The eponymous Seeker of the Twisted Taverns

As mentioned in my Aberrant Reflections Review a good Hex Feature has:

  • Interesting magic items

  • Memorable NPCs

  • Naturally incentivize players to revisit

  • The players prescence breaks the stalemate or equilibrium

  • Unique monsters to delineate territory

Review Over — This will be on the test

At the back of the book is a list of five NPCs players could use if they wish as Pre-Generated characters to explore the Twisted Taverns. Four is more likely as the Seeker seems to be ‘above it all’ who is an A+ NPC that surely will have your players fall in love. These NPCs are interesting enough in that they could appear in almost any setting and still have a chance of stealing the show. It is nice to have these NPCs listed as always being able to appear. When your players roll up somewhere, they can bump into someone again and build a relationship with the game world.

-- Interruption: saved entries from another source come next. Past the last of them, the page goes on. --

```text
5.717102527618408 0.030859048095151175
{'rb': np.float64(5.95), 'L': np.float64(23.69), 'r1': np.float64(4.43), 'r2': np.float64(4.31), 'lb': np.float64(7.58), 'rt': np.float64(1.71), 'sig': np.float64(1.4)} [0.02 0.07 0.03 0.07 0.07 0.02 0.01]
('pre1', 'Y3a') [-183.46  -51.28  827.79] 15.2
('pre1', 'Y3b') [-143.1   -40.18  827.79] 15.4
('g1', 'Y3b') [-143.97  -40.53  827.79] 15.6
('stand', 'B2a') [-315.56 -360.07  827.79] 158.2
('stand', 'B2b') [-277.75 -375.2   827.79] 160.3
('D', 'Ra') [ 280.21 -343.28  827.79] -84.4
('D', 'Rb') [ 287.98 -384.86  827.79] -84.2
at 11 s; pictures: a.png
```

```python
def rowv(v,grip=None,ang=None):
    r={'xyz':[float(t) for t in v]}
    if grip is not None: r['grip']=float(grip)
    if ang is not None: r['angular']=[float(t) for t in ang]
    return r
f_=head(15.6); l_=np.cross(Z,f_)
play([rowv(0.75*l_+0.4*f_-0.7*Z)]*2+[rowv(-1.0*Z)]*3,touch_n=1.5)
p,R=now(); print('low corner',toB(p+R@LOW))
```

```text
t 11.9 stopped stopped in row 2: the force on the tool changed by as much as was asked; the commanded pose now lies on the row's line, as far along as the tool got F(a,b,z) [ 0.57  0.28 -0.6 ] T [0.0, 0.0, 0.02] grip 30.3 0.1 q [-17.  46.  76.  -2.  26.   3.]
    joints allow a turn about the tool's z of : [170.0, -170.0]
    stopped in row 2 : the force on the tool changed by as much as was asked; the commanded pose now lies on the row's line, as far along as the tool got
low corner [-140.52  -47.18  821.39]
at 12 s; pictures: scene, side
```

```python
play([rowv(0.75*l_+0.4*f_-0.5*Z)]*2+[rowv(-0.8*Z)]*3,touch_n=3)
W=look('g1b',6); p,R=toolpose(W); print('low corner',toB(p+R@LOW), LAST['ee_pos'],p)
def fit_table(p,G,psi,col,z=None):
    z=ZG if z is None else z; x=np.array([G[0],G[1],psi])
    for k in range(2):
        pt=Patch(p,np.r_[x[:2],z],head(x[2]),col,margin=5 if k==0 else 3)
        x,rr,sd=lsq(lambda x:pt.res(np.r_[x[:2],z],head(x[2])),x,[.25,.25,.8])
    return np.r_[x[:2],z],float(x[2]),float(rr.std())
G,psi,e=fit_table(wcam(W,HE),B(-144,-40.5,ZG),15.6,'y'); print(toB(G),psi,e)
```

Each location has their own NPCs but they tend to fall into two groups: Quest Enablers or Wallpaper. Wallpaper is nice if you need something for the players look at as local flavour but they lack any dimension to hook or enthrall your players if examined closely. The Quest Enablers are pretty cool, as they have to be if they’re going to incentivize your players interacting with them but there are no nifty vignettes for a supplement meant to give character to your local watering hole.

What these locales are are dungeons by chronology. A typical dungeon has encounters relating to the players spatially, as in as they move into the next room you spring the spiders on them. With the Twisted Taverns, your players will be completing tasks for the Quest Enablers, who will then give out the next quest in the quest chain. It feels like a computer RPG of old like Knights of the Old Republic or Mass Effect or some other Space Opera RPG of “Now that you’ve done that good work, here’s the next quest in my quest chain”. Many of the these locations feel like ‘neutral ground’, which will incentive players to return but unfortunately at the cost of weak Calls to Action for your players to respond to. I understand that safe spaces should exist in the game world, but they should be when the characters are at home doing Downtime. Not while the adventurers are supposed to be out adventuring.

These Shoes are too Comfy to Go a-Walkin’

Another casualty of the decision to make the taverns neutral ground, is failing the requirement of making a Hex Feature populate appropriate monsters to delineate territory. The Dreamscape, as an example, has the highest chance of having patrons and players come to blows but with it being outside of space-time, it won’t affect your game world which is half of the fun. Most of the monsters are listed in the SRD, with medicore bouncers being the creatures unique to it but they don’t do anything too interesting.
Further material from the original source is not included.